Мы жадно слушали поэта. Он
Ушел на запад — и благословеньем
Его мы проводили. Но теперь
Наш мирный гость нам стал врагом — и ядом
Стихи свои, в угоду черни буйной,
Он напояет. Издали до нас
Доходит голос злобного поэта,
Знакомый голос!.. Боже! освяти
В нем сердце правдою Твоей и миром
И возврати ему
Но это, как выше сказано, извлечение из сильнейшим образом правленного текста, в котором мольба об избавлении от “злобы” заблудшего собрата (вспоминается ксендз, изгоняющий из Конрада злых духов) упорно, хоть, может, и невольно, переплетается со скорбно-превосходительным недоумением.
Из картины правки видно что-то вроде описанного в стихах 1829 года (“Зима. Что делать нам в деревне?..”):
Беру перо, сижу; насильно вырываю
У музы дремлющей несвязные слова...
Автор как бы чувствует что-то “не то”, хочет избавиться от этого; написав в конце:
Боже! ниспошли
Твой мир в его озлобленную душу, —
зачеркивает, правит, снова зачеркивает, исправляет и — бросает на строке:
И возврати ему
Что “возвратить”? В самом деле, ведь осталось всего несколько слов — мотив, который, кажется, нетрудно почерпнуть из почти уже готового контекста, чтобы получилось “отлично благородно”. Но творческий гений автора не находит этих слов, не может “вырвать” их у Музы — точно усомнившись в... самом этом контексте.
Не хочется идти на слишком прямолинейную догадку — вообразить, допустим, вставший вдруг перед автором вопрос: а кому, собственно, следовало бы “возвратить” “мир” в душу — или нечто подобное, для чего не найдены слова? Но так или иначе, впору было сказать: “Усталый, с лирою я прекращаю спор”; финал не получался; человеческая, моральная проблема автора сгустилась, уже предельно, в качестве проблемы творческой: стихи, диктуемые чувством правоты, отказывались повиноваться.

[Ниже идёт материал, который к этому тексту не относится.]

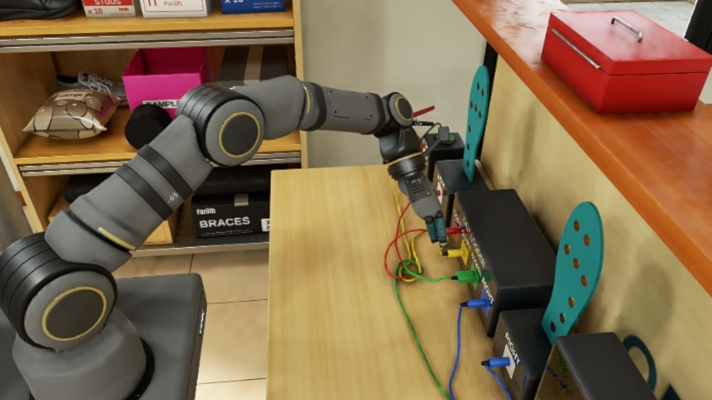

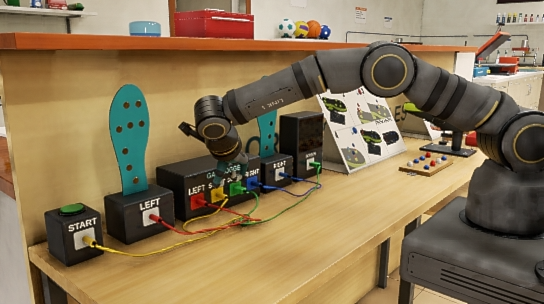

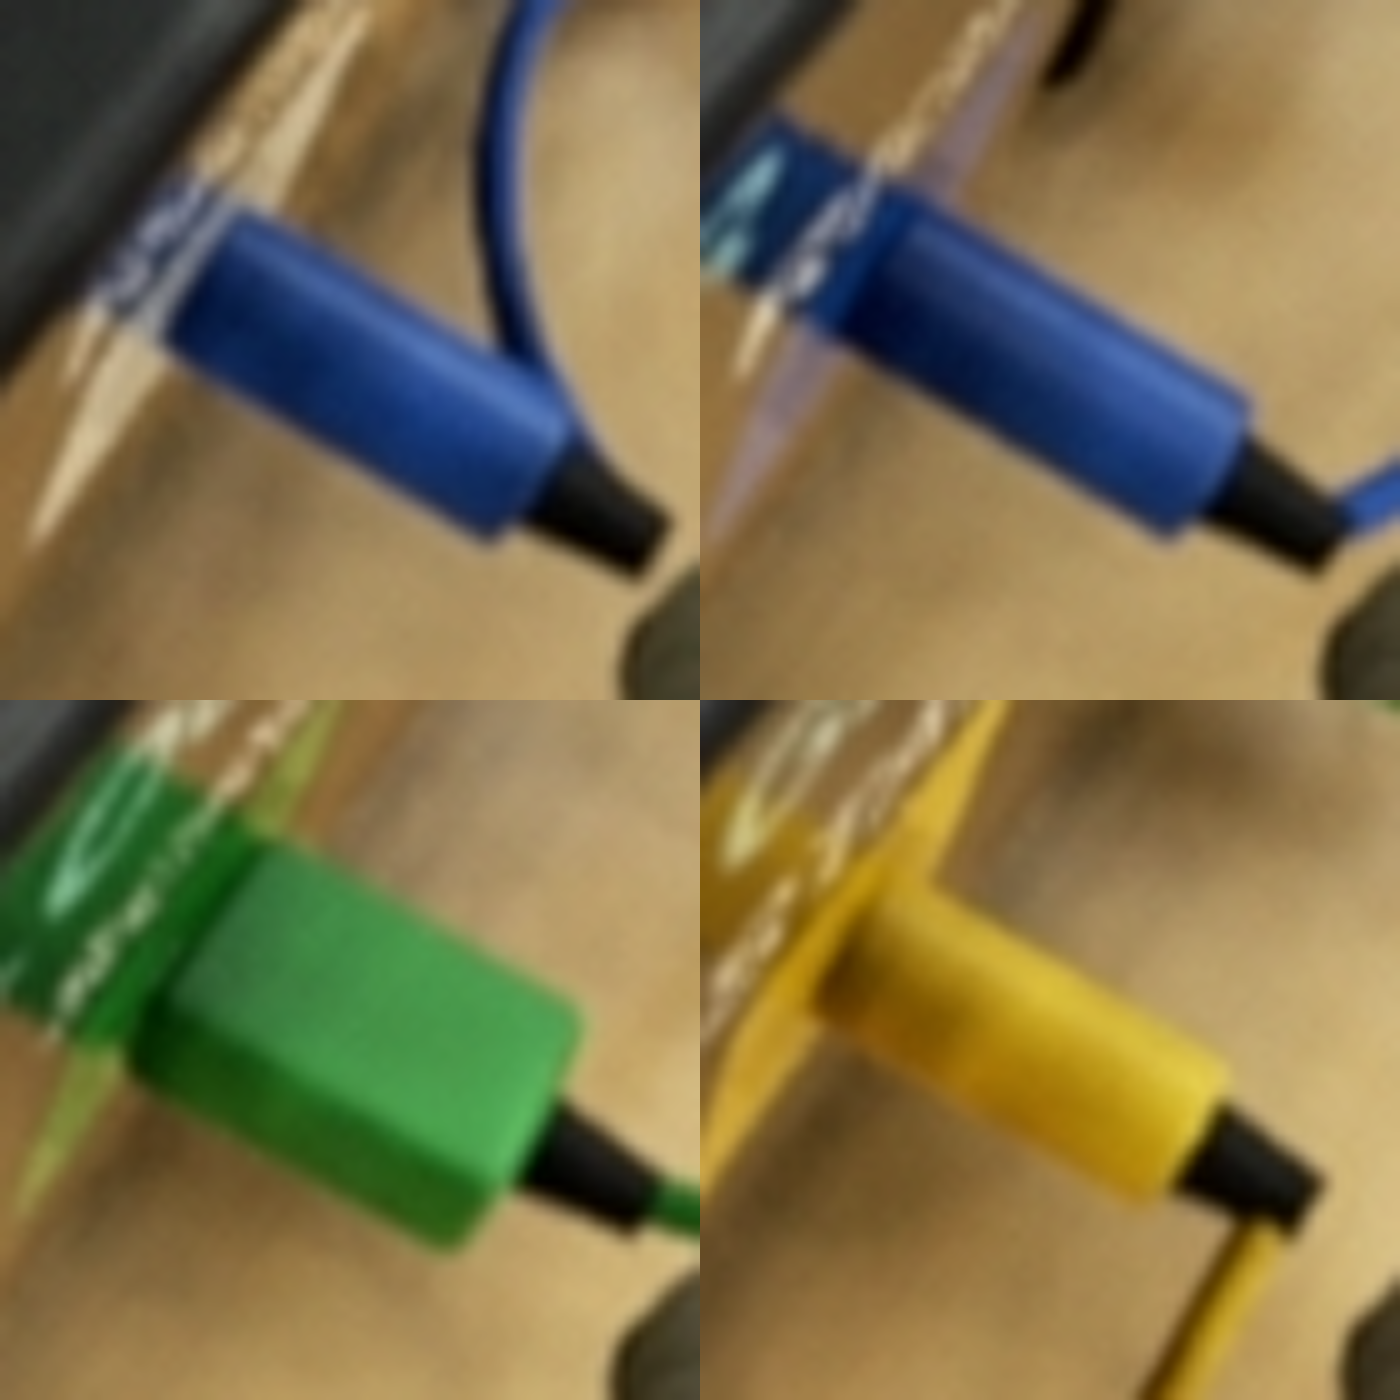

И должны были пройти, после этого августа, месяцы, если не год, прежде чем Муза сказала — подобно Клеопатре из стихов 1828 года: “Могу равенство / Меж вами я восстановить”.
13
“— Дело в том, что Клеопатра торговала своею красотою и что многие купили ее ночи ценою своей жизни... Я предлагал ** сделать из этого поэму, он было и начал, да бросил”.
Это говорит дамам “молодой человек” по имени Алексей Иваныч — в наброске “Мы проводили вечер на даче...” (1835). Скрытый за звездочками поэт присутствующим, видимо, известен: “— Что ж из этого хотел он извлечь? Какая тут главная идея — не помните ли?” — спрашивают дамы.